Jesús le dijo: “Vete, tu fe te ha salvado”. En seguida comenzó a ver y lo siguió por el camino.
El evangelio de este domingo presenta una escena muy viva y llena de movimiento. Creo que la contemplación de un pasaje como estos puede despertar los sentidos en muchas formas y direcciones diferentes y sugerentes. Pero en este momento, me quiero centrar en una de las actitudes del ciego que me despierta curiosidad: ¿por qué sólo grita desde el costado del camino cuando hubiera podido levantarse antes para llegar a Jesús? Y la palabra que me sale como respuesta es la Iglesia, la comunidad. Creo que la sanación del ciego de hoy es un milagro de Jesús que se da en la Iglesia, por la Iglesia y a pesar de la Iglesia.
Empecemos de atrás para adelante: digo que el ciego se cura a pesar de la Iglesia porque en su búsqueda de ser reconocido y escuchado por Jesús, todo su entorno –su comunidad- no hace más que callarlo. Dice el evangelio que lo “reprendían”, probablemente para no molestar al Maestro. Pero por suerte nuestro Bartimeo era un inconformista y no se queda en el molde, grita más fuerte a pesar de que todos le chisten shhhh… Y sí, hay realidades que como Iglesia preferimos no mirar, o nos cuesta asumir porque nos molestan, nos desencajan, no terminamos de entenderlas y nos cuesta reaccionar: los más más pobres frente a nuestro estilo de vida cómodo, los profetas políticos y sociales a quienes tildamos enseguida de zurdos o gorilas sin filtrar lo que hay de razón en su mensaje, los divorciados, los homosexuales… y la lista es larga.

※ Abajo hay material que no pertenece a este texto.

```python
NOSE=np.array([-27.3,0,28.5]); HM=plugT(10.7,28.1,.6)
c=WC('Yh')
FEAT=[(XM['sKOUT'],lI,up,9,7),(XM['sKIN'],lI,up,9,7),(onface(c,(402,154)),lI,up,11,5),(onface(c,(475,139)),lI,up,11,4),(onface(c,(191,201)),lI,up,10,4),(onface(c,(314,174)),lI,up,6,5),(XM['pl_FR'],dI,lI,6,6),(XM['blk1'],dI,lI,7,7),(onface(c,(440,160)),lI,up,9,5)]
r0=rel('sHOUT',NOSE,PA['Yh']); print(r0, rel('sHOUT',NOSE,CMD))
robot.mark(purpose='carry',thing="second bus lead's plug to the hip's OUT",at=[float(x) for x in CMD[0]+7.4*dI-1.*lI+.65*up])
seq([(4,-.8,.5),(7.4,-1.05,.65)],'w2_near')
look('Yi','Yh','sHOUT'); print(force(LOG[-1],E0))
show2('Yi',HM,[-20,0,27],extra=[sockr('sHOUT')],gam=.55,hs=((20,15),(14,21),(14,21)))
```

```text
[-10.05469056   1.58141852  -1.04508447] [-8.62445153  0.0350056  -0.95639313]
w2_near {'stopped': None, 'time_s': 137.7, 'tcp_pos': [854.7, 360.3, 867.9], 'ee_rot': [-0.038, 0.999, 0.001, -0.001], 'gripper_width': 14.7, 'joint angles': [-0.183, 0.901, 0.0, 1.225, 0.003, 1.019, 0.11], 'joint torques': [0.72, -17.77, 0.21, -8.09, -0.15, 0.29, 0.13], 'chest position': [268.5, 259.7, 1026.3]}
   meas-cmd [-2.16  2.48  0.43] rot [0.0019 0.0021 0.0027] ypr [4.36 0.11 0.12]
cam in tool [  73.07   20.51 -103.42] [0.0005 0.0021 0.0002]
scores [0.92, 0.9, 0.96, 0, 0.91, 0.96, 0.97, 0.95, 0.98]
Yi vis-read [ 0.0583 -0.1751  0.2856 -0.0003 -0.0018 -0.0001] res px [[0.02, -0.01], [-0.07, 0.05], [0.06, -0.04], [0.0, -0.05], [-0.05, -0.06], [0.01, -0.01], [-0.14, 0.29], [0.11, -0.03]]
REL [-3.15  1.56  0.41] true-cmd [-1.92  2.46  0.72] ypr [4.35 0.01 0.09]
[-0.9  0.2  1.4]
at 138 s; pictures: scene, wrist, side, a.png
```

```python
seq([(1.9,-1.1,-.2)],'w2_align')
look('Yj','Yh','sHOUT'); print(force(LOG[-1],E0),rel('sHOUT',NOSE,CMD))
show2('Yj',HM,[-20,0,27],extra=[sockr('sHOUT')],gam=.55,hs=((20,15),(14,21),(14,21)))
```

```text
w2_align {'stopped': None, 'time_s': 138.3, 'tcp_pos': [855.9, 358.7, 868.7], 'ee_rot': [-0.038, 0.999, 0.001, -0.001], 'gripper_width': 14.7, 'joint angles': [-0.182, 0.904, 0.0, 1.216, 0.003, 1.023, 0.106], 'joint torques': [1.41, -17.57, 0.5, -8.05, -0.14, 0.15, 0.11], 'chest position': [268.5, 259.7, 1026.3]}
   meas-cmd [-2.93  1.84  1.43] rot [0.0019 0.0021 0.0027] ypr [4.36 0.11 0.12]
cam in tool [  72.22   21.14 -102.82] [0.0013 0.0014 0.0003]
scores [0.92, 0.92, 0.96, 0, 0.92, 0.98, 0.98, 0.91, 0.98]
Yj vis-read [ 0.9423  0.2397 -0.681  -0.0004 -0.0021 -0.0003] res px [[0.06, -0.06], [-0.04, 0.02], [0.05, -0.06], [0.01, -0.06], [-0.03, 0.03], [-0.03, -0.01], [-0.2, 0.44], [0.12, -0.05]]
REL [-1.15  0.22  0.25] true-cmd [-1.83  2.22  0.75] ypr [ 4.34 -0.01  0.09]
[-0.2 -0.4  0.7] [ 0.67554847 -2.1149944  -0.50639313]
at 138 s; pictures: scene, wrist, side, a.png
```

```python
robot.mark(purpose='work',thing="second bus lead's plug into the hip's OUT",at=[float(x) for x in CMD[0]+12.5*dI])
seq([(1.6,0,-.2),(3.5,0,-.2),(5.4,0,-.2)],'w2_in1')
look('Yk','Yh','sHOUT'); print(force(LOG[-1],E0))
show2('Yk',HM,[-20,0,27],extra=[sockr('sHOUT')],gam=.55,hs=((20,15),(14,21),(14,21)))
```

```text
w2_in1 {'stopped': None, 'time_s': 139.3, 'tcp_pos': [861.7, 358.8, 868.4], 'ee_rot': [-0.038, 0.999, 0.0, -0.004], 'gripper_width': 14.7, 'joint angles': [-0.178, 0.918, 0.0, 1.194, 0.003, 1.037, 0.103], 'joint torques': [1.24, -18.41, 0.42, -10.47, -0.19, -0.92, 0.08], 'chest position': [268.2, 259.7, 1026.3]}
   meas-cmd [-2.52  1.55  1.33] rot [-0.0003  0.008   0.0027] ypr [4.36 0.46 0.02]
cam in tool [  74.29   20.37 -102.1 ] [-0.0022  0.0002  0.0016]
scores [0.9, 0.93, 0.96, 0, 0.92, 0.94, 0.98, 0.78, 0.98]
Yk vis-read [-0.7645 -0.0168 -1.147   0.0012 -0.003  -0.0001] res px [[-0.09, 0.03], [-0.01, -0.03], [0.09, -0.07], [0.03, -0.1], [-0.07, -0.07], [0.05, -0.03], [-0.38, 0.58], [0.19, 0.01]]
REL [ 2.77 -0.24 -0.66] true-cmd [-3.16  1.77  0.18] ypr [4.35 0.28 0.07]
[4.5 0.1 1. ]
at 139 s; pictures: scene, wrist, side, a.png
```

Pero el evangelio no se queda ahí, en el a pesar de, porque gracias a los gritos de Bartimeo y el pedido de Jesús –“llámenlo”- la comunidad reacciona y la curación se da por la Iglesia. El ciego no se levanta sino hasta que otros lo animan y le dicen que el Maestro lo llama. Imagino que entre toda la multitud se habrá armado una especie de pasillo de gente expectante que le da lugar al ciego para que pueda acercarse a Jesús, de quien tanto esperaba. Y se da el milagro: por la Iglesia el ciego puede escuchar la pregunta del Maestro y expresar su deseo –“que yo pueda ver”. Como comunidad, como Iglesia, no podemos descuidar nuestra conexión con Jesús y el evangelio, él va señalando esas realidades que no queremos escuchar y nos mueve a que tengamos la misma compasión que él muestra, a que se nos muevan las tripas y nos pongamos en acción. Esta es la verdadera dimensión mística de la Iglesia: contacto con Jesús para conmovernos con él y como él y ponernos en acción.
Y finalmente decimos que el milagro de curación se da en la Iglesia. Lo que lo salva al ciego no es una magia espectacular al estilo David Copperfield, sino que lo cura nada más ni nada menos que su propia fe. Pero es una fe genuina: fe que no se puede callar, fe que es generada, alimentada y provocada por Jesús con su pregunta, y fe que tiene que haber sido transmitida por alguien. Si los otros, la comunidad, la Iglesia no le hubieran contado sobre este tal Jesús, Bartimeo hubiera seguido sumergido en su tiniebla, ni se hubiera enterado. Pero había escuchado sobre él, en la Iglesia nos vamos enterando de esta gracia que es el Dios hecho hombre. Y la vida del ciego-sanado sigue en la Iglesia: apenas vio, dice el texto, “lo siguió por el camino”. En la Iglesia, en la comunidad está el camino de seguimiento a Jesús, otros nos van acercando a él, nos van mostrando modos de atender las realidades más marginadas, de encarnar el evangelio, de compadecernos y tener misericordia. Miremos alrededor y descubramos cuántos sanados por misericordia van siguiendo a Jesús en el camino. Y miremos cómo Jesús nos ha sanado a nosotros mismos y qué hemos hecho con este regalo de misericordia.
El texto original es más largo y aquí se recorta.